Climate pledges not enough to keep the world safe, report states

Author:
Ilario D'Amato
Reading time: 4 minutes
21 August 2015

LONDON: Climate pledges that countries have submitted so far are an improvement compared to the ‘business as usual’ trajectory of their emissions, but they are not enough to keep the world safe from the worst effects of climate change.

The conclusion comes from a paper just released by the Grantham Institute, which analyzes the implications for greenhouse gas emissions in 2030 from the Intended Nationally Determined Contributions (INDCs) submitted by 46 countries by July, 20.

That means the recent submission from Australia – and some more ambitious one announced but not yet submitted, such as Brazil –  have not been included in the report.

“In very simple terms, an INDC lays out the climate targets and actions a country is willing to commit to beyond 2020, as part of a new global climate deal,” Damian Ryan, Head of International Policy, The Climate Group, explains. “Such targets and actions could include economy wide emission targets, fuel efficiency standards, improved building codes or policies that support low carbon investment.

“While the product of a long and difficult negotiating process, INDCs are not a final or binding commitment. As the word ‘intended’ underlines, they are a conditional offering from countries ahead of the Paris climate conference.
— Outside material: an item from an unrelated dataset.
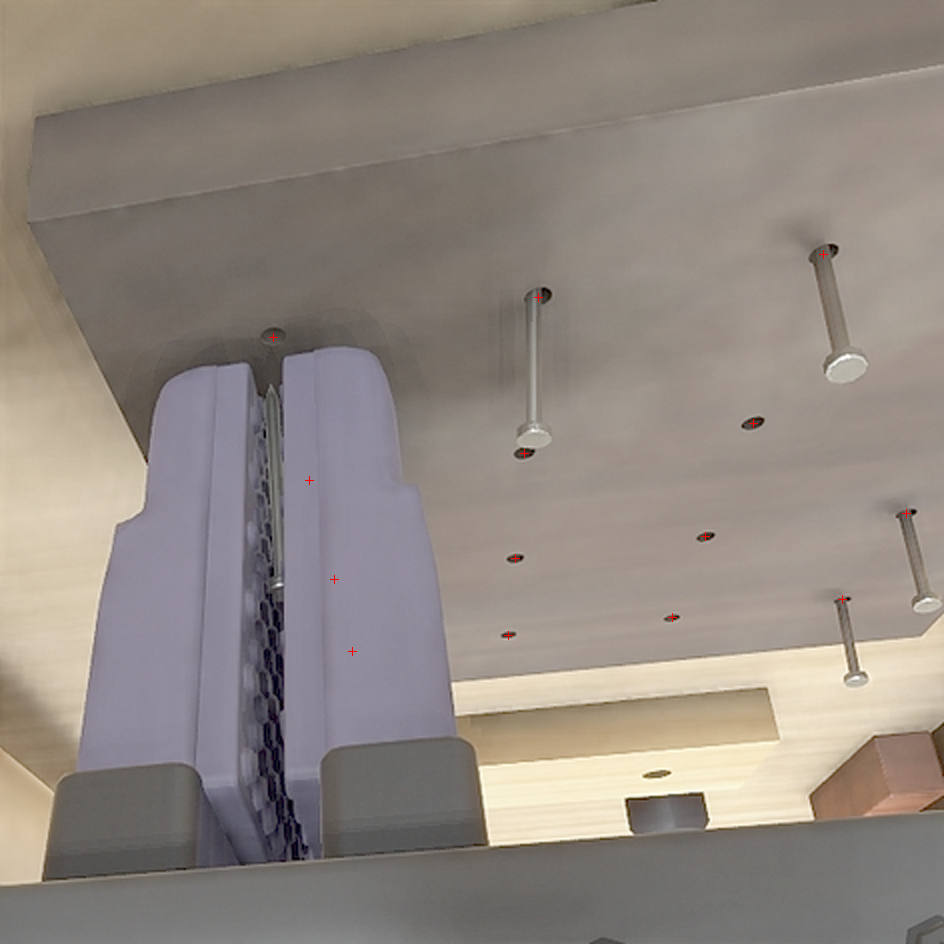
In this sense, they represent a floor for climate action ambition, rather than a ceiling and – in theory – allow for upward adjustment before and in Paris.”

CLIMATE AMBITION

The paper from the Grantham Institute is a ‘progress check’ on the level of ambition of the INDCs lodged so far – but doesn’t evaluate the disappointing Australian INDC, officially submitted just a week ago.

Authors state that without the INDCs the world would produce 68 gigatons of CO2 equivalent (GtCO2e) in 2030, while the climate pledges will lower this number between 56.9 and 59.1 GtCO2e.

However, the United Nations Environment Programme established that in order to avoid the worst effects of climate change, without increasing the global temperature beyond 2 degrees Celsius, the world must emit a maximum of 36 GtCO2e (or 42 GtCO2e, if considering possible net negative emissions from power and industry).

The numbers show that even if the INDCs will bend the curve of global emissions by more than 10 GtCO2e, there is still a gap of about 15 GtCO2e if we want to avoid a 50-66% chance of hitting the 2 degree threshold.

The good news, however, is that there are still many countries that must submit their INDC – and represent about 40% of global emissions.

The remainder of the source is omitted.